Not as a cop-out, but I honestly get a little frustrated with all of the recovery approache(s) and opinions of approaches. Which is no ones fault, just the way it is.

But I have tried clomid and I felt like shit from it and IMO didn't do one positive thing for me. I've never tried ndex so I cannot comment on that.

No flame bro, I respect your view 100%. :)
 
Alot of people have negative reactions to clomid, and personally I would think nolva would be a better match for Hcg because it is a more potent anti e and has less potential side effects. Here is an exerpt from another article on Hcg:

The side effects from HCG use include gynecomastia, water retention, and an increase in sex drive, mood alterations, headaches, and high blood pressure. HCG raises androgen levels in males by up to 400% but it also raises estrogen levels dramatically as well. This is why it can cause a real case of gynecomastia if dosages get too elevated for that person. Another side effect seen from HCG use is morning sickness (nausea and vomiting). There have been no cases of overdose complications with the use of HCG nor have there been any associated carcinomas, liver or renal impairment. HCG was at one point looked at to see if it could carry the AIDS virus, due to the fact that it is biologically active, but the latest word is that this could not be possible in any way.
 
I am on the same boat. I am starting my first cycle of test. Cyp in fact. 200mg.
This is how I have planned my cycle.
1 cc shot every 3 days for 10 weeks. Does that sound right to anyone?
I as well do not want my wife to know so is there anything I can expect for my first cycle other than good gains. And what are your thoughts on my post cycle recovery. Iam hearing about some serious depression and hug e losses at the end is any of this true and if so how can it be avoided?
 
nolan64 said:
I am on the same boat. I am starting my first cycle of test. Cyp in fact. 200mg.
This is how I have planned my cycle.
1 cc shot every 3 days for 10 weeks. Does that sound right to anyone?
I as well do not want my wife to know so is there anything I can expect for my first cycle other than good gains. And what are your thoughts on my post cycle recovery. Iam hearing about some serious depression and hug e losses at the end is any of this true and if so how can it be avoided?

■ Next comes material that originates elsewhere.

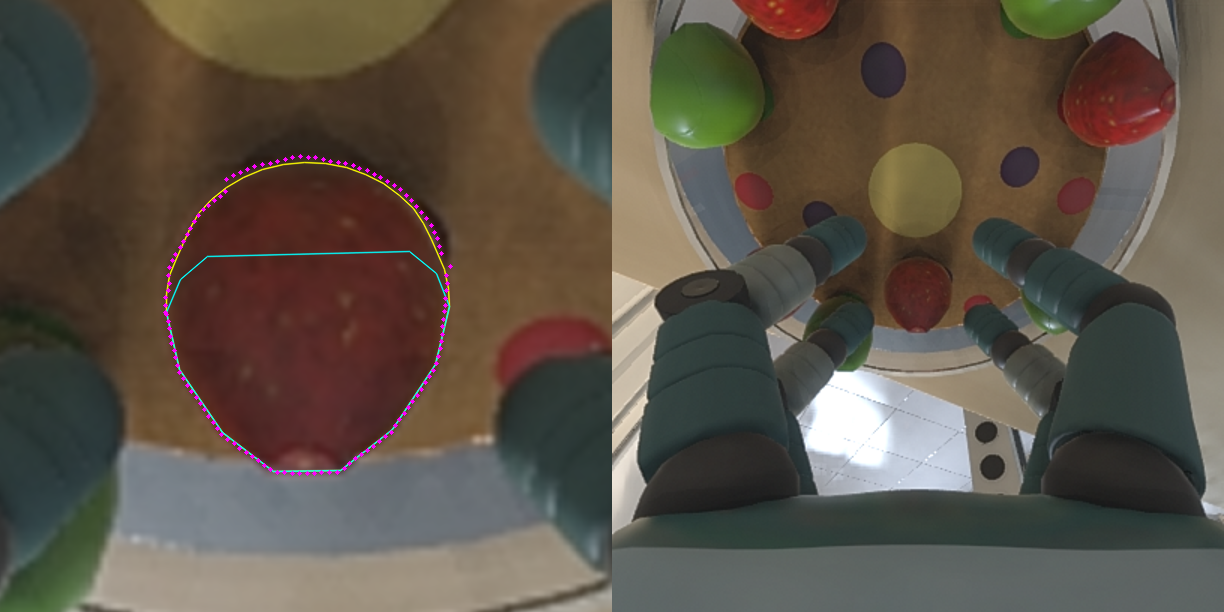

IMO you will not be able to hide 200mg cyp e3d. No way. Why do double the shots when it isn't necessary, just do 400 1x/wk. I've aleady stated my opinion of proper recovery in this thread.
 
IMO you will not be able to hide 200mg cyp e3d. No way
why not?

and no one answered my last question.... i want to start with low doses as i was thinkin going with the enanth at 250mg/wk...would the HCG and/or armidex doses change at all with the smaller amounts?? or are you not recommending the 250mg/wk?